Bonding Mode: fault-tolerance (active-backup)
Primary Slave: None
Currently Active Slave: eth5
MII Status: up
MII Polling Interval (ms): 100
Up Delay (ms): 0
Down Delay (ms): 0

Slave Interface: eth1
MII Status: up
Link Failure Count: 5
Permanent HW addr: 00:1c:23:bf:6e:73

Slave Interface: eth5
MII Status: up
Link Failure Count: 5
Permanent HW addr: 00:15:17:49:75:33
-------------------------------------------------

For the 2 nodes which were up, eth5 was the primary slave, whereas for the 2 down nodes, eth1 was the primary.

So I deleted all the pipes in /var/tmp/oracle, rebooted the 2 down nodes and changed the primary slaves on these 2 nodes to eth5. The instances came back up immediately.

You can change the primary slave using ifenslave or by hard-coding the interface when bringing up the bond interface.

# ifenslave -c bond1 eth5

------modprobe.conf-----------
install bond1 /sbin/modprobe bonding -o bond1 miimon=100 mode=1 primary=eth5
--------------------------------

Active-Passive mode is a common method of bonding in which there is no load-balancing, but only failover (in case a link fails). In a typical HA environment, each interface on the bond is setup to be cabled to a different switch which provides switch level failover capabilities as well.

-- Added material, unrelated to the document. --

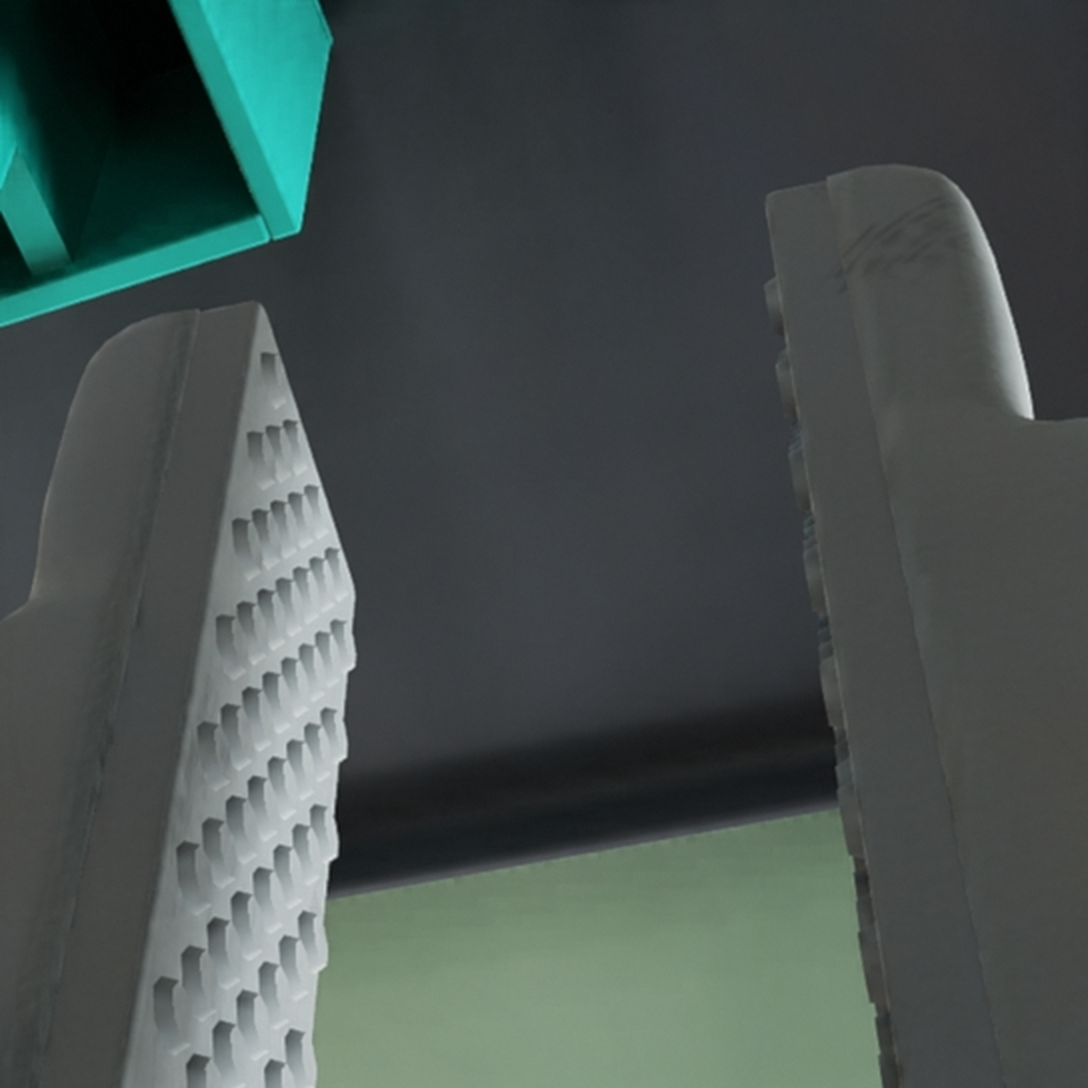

In the Active-Passive mode, the passive link does not even arp, so you would not see any MAC addresses on the switch port for this interface. There is complete isolation between interface 1 and 2.

Imagine a scene wherein Node A uses eth1 as Active and Node B uses eth5 as Active. Even though the Nodes are cabled to the same switches and the links are up/active, Node A will not be able to communicate to Node B.

Here is the funny part - If you setup the cluster interconnect to point to a non-existent interface, I have seen Oracle using the public interface for cluster communications. You will see entries in the instance alert logs mentioning that the cluster interconnect is non-existent/incorrect and so using the public interface.

However, if you set the cluster interconnect to an available and up interface and it is not able to reach the other nodes using the cluster interconnect, it does not try to use the public interface to check connectivity (in the scenario that the vote disks are online/available). Maybe this is a bug? Not surprising at all.

One would assume that a failure of interconnects when the voting disks are online/available should result in more legitimate error logs other than cryptic messages that fill up the CRS logs. This is another kind of split brain condition and probably should be well documented.
Maybe Oracle needs to learn from VCS or other HA products which have been in the market longer and are more stable.